Better Times by Batkie Sara;

Better Times by Batkie Sara;

Author:Batkie, Sara; [Batkie, Sara]
Language: eng
Format: epub
Tags: FIC029000 Fiction / Short Stories (single Author)
ISBN: 5448583
Publisher: UNP - Nebraska
Published: 2018-06-17T16:00:00+00:00


North Country, Early Morning

They pull up to the hospital in a red car, can’t tell the make or year. There’s something familiar in them, even after they step out. I’m behind the check-in desk as usual and can see them from the window. They’re moving slowly as they make their way across the lot, trench coats flapping in the breeze, clothes underneath dark as a starless sky, so I know it’s not an emergency even before I notice the masks. Rubber, I guess; one dark-haired, one gray, but the same jowly faces and twisty grinning mouths. Like the kind you’d see around a cigar.
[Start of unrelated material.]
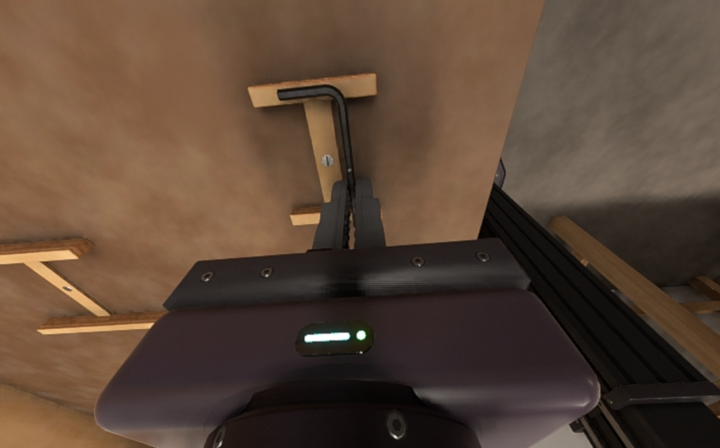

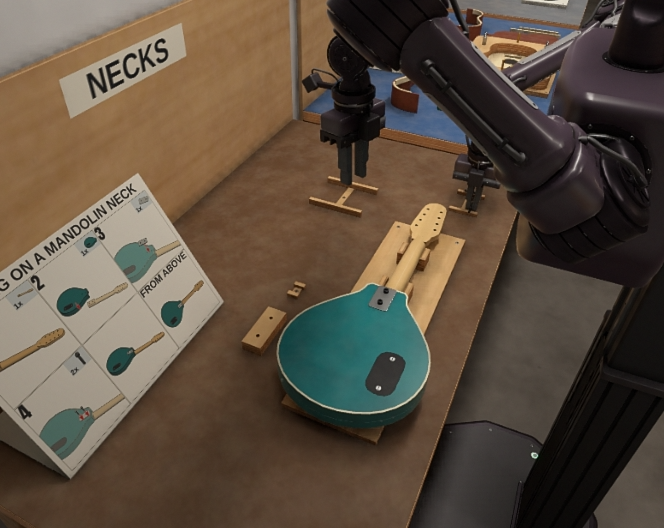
I seem to understand what they want before they even come in, already turning toward the cabinet and bending over to undo the lock. When I open its doors there’s nothing inside. It’s empty: just rows blank as children’s stares where bottles of pills and syrups should be. And now one of ’em’s jumping over the vestibule to stick his gun in my face, the black bag held out for something I can’t give him.

“What the fuck is this?” he says, and it takes me a second to realize he’s talking to me. That’s when I know they’re not from around here. Along with their car, their clothes, and the fact that they’re robbing us.

As he forces me up, my hands behind my head, elbows sticking out like chicken wings, toward the stock room, he knows the one, he says, I repeat to myself: my name is Grace, my name is Grace, my name is Grace.

My husband, Jerry, talked about grace a lot. Both as a state and an option. “Choose grace,” he said. “Be the grace you seek in others.” I like this because it sounds easy but is actually something you have to remind yourself to do every minute of every day. Most people walk around the world and connect with it the same way they breathe. That’s why it’s so hard to change; nobody bothers to think about it.

Sometimes when Jerry called I didn’t remember him right away, not until he spoke. He had a bed-making voice. No matter what words he said, his voice smoothed them over like a sheet on a mattress. By the end he’d get something neat and fine out of what originally seemed like a chore. “Choose to be God’s grace in this world,” he would tell me, “and you will be loved in the next.” I wrote that down on a sheet of paper so I wouldn’t forget it.

There are six of us on duty between 11:00 p.m. and 5:00 a.m., but only five of us are in the stockroom. The dark-haired guy brings us in one by one while the other stands guard. He holds the barrel of his shotgun pointed down between his legs, as if there’s any doubt what he thinks of it, scratching at his chin like he expects a beard to be there. We’re all sitting on the ground in a semicircle. Alice and Marie look scared, Kiki looks bored, Ari’s wet himself.